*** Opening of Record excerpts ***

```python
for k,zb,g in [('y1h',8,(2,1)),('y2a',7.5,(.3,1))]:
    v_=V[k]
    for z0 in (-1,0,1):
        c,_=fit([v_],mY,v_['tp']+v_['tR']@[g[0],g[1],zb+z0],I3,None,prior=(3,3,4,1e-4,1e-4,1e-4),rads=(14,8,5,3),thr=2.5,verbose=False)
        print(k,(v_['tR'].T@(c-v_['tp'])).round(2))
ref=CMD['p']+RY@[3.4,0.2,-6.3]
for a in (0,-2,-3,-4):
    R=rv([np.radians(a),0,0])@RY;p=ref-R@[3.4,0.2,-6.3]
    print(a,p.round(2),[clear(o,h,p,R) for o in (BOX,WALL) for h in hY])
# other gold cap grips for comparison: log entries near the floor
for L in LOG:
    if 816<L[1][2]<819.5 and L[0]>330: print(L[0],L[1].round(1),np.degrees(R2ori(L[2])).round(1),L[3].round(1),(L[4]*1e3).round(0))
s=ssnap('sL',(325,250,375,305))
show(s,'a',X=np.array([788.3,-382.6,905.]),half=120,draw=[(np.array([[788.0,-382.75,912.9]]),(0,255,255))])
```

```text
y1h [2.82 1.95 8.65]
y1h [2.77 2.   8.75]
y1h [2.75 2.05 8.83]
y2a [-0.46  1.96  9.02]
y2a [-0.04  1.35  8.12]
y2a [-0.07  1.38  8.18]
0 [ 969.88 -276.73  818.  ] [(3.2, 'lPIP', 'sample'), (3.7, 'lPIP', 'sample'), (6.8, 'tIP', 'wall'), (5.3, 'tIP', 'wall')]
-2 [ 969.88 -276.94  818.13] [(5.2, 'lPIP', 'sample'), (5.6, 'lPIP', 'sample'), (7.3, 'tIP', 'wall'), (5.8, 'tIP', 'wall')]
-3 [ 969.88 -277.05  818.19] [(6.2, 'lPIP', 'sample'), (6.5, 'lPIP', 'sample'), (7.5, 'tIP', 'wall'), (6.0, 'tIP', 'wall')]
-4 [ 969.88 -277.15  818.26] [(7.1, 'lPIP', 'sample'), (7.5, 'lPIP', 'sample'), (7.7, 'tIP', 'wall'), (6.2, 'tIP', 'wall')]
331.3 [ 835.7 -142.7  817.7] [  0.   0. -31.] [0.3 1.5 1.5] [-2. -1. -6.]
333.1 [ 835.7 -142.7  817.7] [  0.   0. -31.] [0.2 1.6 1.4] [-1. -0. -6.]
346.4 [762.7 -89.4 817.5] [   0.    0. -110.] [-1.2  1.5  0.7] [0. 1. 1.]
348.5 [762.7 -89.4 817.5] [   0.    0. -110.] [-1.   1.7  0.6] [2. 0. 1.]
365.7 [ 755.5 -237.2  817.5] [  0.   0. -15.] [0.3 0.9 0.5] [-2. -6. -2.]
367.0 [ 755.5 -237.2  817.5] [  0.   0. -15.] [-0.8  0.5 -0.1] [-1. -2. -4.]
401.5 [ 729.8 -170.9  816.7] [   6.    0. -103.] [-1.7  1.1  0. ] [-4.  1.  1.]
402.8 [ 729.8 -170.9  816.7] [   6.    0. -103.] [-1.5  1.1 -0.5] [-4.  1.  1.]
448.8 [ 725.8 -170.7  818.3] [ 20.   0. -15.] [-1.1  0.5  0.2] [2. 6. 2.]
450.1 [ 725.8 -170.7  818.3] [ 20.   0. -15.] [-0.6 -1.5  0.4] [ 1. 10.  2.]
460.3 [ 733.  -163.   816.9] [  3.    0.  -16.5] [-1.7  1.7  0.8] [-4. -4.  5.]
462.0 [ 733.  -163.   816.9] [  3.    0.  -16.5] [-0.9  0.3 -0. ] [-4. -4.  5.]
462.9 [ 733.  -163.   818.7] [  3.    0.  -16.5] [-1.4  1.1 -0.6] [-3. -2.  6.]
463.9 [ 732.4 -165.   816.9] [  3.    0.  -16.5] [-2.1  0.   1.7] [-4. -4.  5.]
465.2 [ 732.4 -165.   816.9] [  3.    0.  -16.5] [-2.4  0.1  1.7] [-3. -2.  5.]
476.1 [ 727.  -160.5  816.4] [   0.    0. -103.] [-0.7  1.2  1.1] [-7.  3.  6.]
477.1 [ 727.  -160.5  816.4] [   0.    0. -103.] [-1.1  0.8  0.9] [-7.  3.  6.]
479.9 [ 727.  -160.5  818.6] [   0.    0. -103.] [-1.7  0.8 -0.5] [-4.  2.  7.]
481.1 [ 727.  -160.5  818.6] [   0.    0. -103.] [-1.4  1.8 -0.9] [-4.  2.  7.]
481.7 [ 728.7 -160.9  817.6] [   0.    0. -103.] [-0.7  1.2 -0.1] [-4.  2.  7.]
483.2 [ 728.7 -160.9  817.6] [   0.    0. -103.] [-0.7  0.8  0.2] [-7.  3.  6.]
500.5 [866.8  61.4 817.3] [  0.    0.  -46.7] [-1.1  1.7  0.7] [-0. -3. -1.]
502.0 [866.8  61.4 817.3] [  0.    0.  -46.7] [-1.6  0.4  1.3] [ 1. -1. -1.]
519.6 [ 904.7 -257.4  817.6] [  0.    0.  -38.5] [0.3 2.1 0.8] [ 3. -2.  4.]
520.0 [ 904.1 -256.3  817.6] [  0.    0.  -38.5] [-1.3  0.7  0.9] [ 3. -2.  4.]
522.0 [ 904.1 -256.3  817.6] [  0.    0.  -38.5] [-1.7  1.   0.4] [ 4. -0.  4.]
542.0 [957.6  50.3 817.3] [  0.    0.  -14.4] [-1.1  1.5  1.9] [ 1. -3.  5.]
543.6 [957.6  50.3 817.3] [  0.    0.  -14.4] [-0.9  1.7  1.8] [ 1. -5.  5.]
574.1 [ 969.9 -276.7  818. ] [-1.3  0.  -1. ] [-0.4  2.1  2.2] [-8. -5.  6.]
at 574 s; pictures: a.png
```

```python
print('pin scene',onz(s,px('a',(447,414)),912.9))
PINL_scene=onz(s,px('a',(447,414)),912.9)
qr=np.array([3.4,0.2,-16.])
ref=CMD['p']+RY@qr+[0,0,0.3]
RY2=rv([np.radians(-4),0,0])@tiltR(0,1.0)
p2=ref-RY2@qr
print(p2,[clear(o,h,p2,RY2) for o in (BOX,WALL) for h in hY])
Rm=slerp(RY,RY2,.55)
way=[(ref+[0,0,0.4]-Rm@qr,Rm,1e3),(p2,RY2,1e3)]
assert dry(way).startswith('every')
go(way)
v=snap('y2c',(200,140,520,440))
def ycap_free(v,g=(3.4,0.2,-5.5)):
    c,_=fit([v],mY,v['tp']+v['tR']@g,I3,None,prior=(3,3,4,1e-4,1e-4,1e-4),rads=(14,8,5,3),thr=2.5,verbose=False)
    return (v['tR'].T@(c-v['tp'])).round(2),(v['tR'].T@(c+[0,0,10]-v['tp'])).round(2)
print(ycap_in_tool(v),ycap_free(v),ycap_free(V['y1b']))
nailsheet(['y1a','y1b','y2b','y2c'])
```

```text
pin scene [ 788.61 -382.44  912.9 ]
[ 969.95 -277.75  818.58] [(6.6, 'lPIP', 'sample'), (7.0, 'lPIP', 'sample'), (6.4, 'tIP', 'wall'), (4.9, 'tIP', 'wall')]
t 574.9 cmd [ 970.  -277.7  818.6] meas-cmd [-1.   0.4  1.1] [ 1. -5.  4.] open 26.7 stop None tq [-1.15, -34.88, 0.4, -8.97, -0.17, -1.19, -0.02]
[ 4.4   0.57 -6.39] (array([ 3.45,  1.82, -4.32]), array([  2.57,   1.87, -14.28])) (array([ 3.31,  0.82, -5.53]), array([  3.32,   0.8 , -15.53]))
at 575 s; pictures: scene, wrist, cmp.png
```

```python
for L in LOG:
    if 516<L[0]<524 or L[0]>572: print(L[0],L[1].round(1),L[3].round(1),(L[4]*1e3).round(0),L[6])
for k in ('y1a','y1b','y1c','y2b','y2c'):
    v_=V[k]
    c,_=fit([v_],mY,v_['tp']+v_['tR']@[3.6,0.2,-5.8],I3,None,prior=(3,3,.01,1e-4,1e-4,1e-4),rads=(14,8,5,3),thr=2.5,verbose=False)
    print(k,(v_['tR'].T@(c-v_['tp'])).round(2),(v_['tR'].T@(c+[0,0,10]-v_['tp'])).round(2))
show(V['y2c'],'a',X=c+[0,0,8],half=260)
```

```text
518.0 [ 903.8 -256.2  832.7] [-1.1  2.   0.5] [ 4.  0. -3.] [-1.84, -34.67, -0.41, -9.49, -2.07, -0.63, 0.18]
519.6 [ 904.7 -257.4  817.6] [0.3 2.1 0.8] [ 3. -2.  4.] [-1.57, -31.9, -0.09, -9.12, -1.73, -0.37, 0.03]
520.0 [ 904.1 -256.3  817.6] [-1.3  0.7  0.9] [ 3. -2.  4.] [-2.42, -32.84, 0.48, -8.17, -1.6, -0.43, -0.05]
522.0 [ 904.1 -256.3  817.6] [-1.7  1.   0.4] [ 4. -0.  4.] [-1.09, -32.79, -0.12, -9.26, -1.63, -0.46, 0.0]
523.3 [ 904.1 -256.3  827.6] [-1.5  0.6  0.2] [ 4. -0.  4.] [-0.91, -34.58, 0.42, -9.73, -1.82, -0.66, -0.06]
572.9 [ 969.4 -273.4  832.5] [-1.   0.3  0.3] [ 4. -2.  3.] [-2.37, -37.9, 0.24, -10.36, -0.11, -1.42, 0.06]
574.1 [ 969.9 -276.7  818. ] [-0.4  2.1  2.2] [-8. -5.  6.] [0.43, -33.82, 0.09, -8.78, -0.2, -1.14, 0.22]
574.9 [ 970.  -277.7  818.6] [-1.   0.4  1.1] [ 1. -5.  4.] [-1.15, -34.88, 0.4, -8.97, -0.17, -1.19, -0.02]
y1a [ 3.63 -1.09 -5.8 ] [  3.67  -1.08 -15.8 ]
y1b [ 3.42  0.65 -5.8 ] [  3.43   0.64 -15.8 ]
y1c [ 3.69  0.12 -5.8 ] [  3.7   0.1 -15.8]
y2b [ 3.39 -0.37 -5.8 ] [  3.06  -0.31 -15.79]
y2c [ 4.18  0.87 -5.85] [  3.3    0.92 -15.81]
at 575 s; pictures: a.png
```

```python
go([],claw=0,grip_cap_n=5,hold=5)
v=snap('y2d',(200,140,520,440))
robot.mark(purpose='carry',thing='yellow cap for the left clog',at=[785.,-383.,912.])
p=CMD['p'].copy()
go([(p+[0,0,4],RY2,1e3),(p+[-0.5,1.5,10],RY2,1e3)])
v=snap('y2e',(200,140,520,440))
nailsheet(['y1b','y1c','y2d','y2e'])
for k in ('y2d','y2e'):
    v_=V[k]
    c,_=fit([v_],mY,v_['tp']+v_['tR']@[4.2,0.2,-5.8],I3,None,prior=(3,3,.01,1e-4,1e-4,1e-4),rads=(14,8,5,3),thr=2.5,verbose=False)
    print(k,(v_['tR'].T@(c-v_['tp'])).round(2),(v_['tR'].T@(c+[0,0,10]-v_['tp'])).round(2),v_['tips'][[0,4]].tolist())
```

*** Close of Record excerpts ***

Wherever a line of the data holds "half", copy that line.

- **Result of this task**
show(s,'a',X=np.array([788.3,-382.6,905.]),half=120,draw=[(np.array([[788.0,-382.75,912.9]]),(0,255,255))])
show(V['y2c'],'a',X=c+[0,0,8],half=260)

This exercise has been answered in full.